Diyemezdim. Cesaretsizlikten değildi her şeyin sebebi; mecburiyettendi bazılarınınki. Ya da yalan söylememek istediğimdendi. Çünkü biliyordum; öyleydi. Tek bir gerçek dışında.
''Siz birbirinize ölüm getirensiniz. Hem birbirinizin ilacı hem de yarasısınız. Bu sizin sonunuz olabilir.''
''Daha ne kadar bekleyeceksin burada?'' İçime sığdırmayı denedim yıllardır soluyamadığım oksijeni. ''Ona yaptığım büyü etkisini gösterecek ve dün geceye dair hiçbir şey hatırlamayacak. Seni burada görmeden git buradan.''
''Biliyor musun Poyraz?'' İstifimi hiç bozmadan yalnızca arkama yaslandım. ''Çok boş konuşuyorsun.''
Sesli bir nefes verdi. Öfkelendiğini görmek zerre umurumda değildi. ''Çok yanlış ata oynuyorsun, Siva. Onu senin oyunlarına alet etmem.''
''Siktir git Poyraz,'' diye tısladım dişlerimin arasından. Yoksa bu oda mezarı olacaktı. Hâlâ burada durmaya devam ettiğinde bu sefer oturduğum berjerde başımı ona doğru çevirdim. Odanın ışıkları kapalıydı fakat odada kendiliğinden ışık saçan bir güneş vardı, onun ışığı yetiyordu etrafı aydınlatmaya. ''Hâlâ neden buradasın, Poyraz,'' dedim bu defa gayet sakin bir sesle arkama yaslanırken.
''Uyandığında seni görmemesi gerek!''
''Bu zamana kadar görmediği gibi mi?'' dedim alaycı bir gülüşü suratıma yerleştirirken. ''Bunun bir bedeli olacak.
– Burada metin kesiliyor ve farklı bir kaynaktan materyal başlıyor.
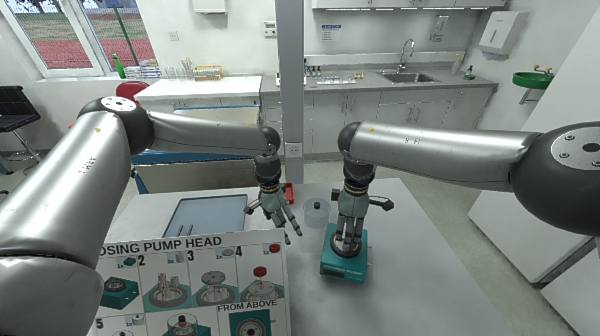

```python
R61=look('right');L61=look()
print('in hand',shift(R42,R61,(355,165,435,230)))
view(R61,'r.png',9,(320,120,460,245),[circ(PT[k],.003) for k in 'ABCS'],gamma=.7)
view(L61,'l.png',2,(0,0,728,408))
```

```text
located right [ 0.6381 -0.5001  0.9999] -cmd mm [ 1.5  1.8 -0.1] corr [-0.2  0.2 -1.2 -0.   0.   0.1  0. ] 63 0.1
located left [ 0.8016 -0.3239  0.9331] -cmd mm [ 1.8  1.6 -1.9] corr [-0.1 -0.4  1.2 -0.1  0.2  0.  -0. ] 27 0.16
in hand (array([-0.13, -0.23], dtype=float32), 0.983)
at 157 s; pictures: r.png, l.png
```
Bunun çok büyük bir bedeli olacak, bunu biliyorsun.'' Ellerimi benden habersiz yumruk hâlini aldı.
Poyraz'ın yutkunduğunu gördüğümde karşımda duran berjere geçip oturdu. Güneş'imin uyanmayacağını biliyordum fakat onu izlemek istiyordum, karşımdaki bu piçi değil.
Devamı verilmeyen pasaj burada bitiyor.